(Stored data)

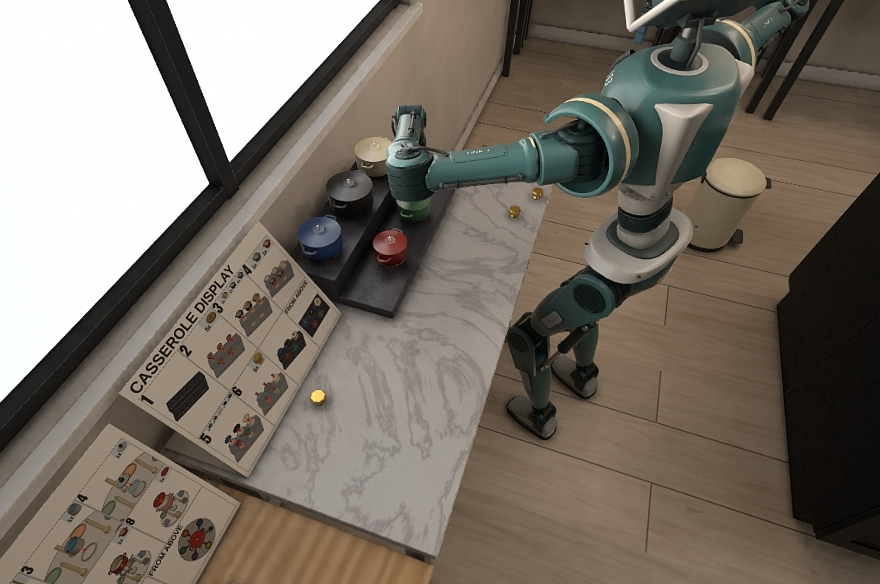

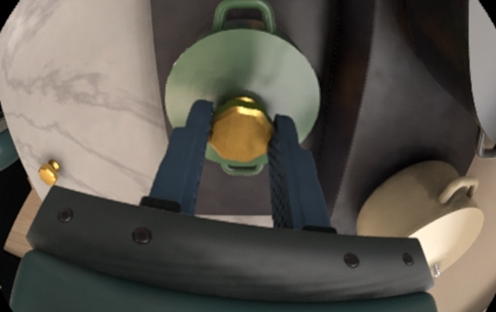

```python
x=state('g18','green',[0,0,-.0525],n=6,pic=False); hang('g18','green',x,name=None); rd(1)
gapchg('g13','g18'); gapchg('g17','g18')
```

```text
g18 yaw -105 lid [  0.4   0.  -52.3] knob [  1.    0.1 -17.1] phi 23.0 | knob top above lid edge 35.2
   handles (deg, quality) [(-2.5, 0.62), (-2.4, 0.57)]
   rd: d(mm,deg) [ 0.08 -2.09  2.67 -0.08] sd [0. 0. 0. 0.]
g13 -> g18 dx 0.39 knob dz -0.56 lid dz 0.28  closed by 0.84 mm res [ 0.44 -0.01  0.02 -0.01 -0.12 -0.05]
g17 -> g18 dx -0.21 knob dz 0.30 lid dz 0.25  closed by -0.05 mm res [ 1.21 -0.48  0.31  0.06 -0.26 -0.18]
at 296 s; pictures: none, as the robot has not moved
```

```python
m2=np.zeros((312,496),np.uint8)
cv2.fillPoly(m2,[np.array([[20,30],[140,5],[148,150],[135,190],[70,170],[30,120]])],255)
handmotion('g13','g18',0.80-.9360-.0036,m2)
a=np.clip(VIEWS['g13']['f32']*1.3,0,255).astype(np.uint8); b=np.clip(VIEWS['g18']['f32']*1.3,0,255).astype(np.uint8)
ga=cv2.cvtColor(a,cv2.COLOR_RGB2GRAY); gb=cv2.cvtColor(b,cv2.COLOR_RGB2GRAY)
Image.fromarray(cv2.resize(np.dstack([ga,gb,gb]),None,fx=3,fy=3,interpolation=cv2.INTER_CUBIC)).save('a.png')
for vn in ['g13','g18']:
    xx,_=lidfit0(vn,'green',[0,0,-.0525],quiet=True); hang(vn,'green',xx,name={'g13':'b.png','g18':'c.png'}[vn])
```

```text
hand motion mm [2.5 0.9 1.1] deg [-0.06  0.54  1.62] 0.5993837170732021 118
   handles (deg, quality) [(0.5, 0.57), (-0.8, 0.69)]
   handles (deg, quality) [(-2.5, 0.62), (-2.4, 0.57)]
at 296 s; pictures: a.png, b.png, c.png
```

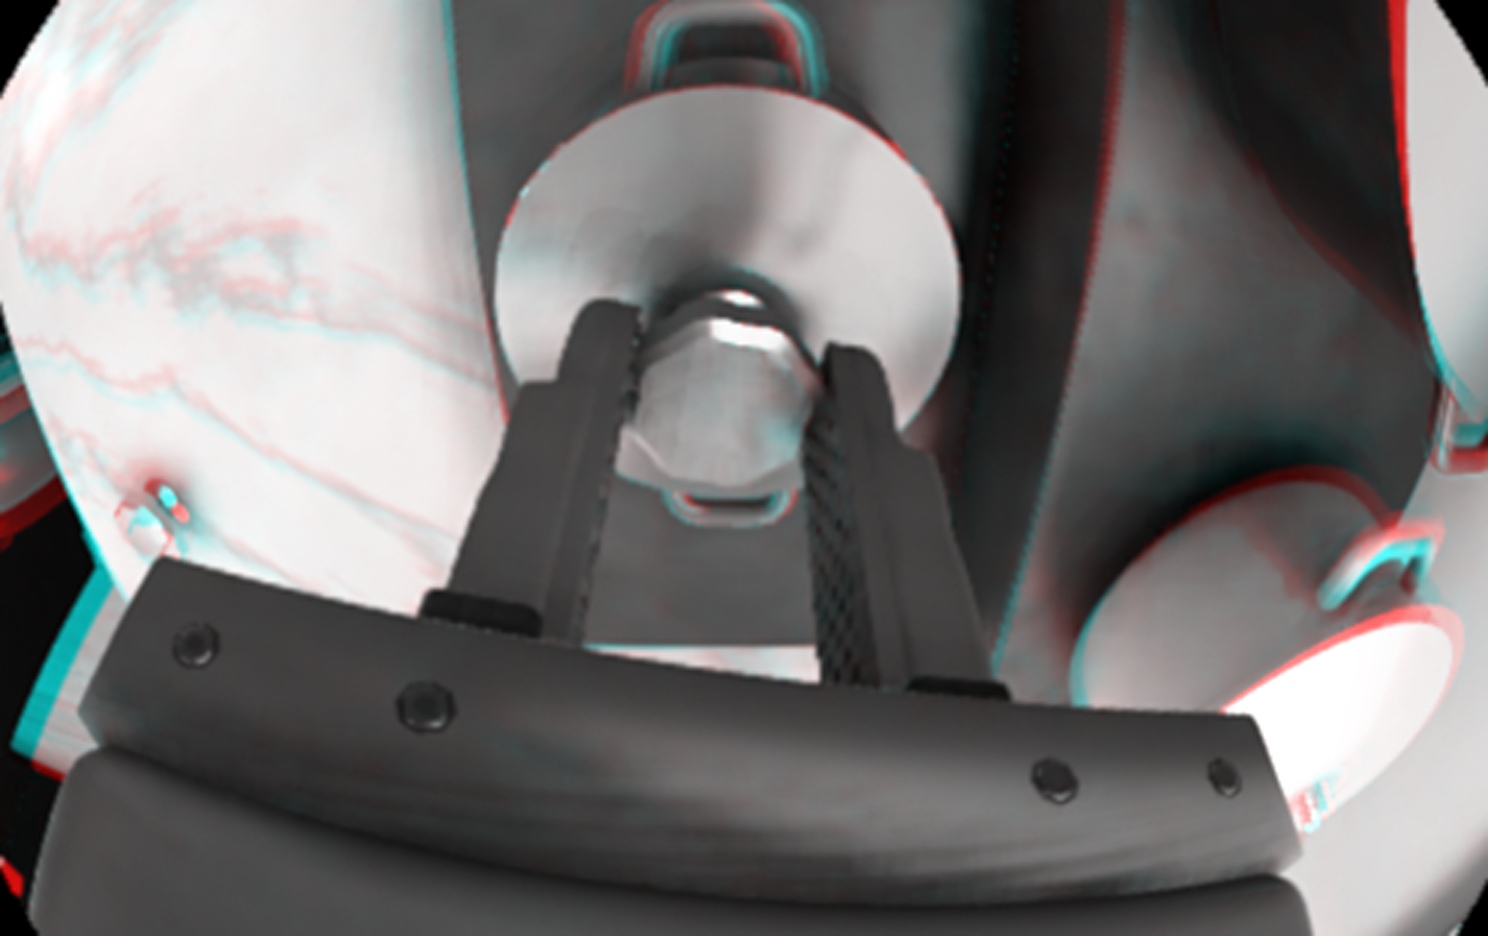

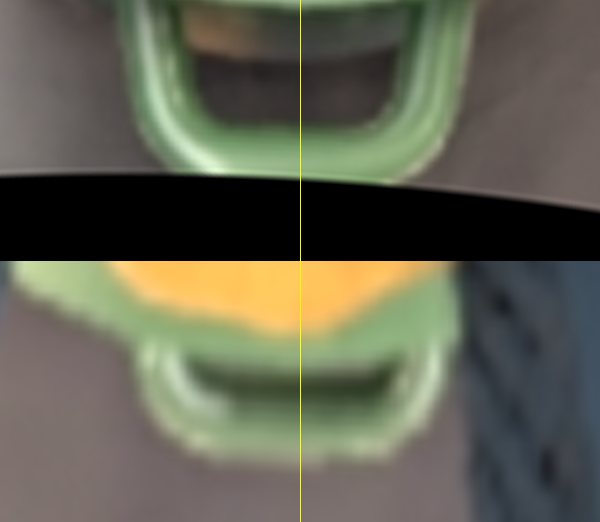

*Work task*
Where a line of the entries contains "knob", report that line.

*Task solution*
g18 yaw -105 lid [  0.4   0.  -52.3] knob [  1.    0.1 -17.1] phi 23.0 | knob top above lid edge 35.2
g13 -> g18 dx 0.39 knob dz -0.56 lid dz 0.28  closed by 0.84 mm res [ 0.44 -0.01  0.02 -0.01 -0.12 -0.05]
g17 -> g18 dx -0.21 knob dz 0.30 lid dz 0.25  closed by -0.05 mm res [ 1.21 -0.48  0.31  0.06 -0.26 -0.18]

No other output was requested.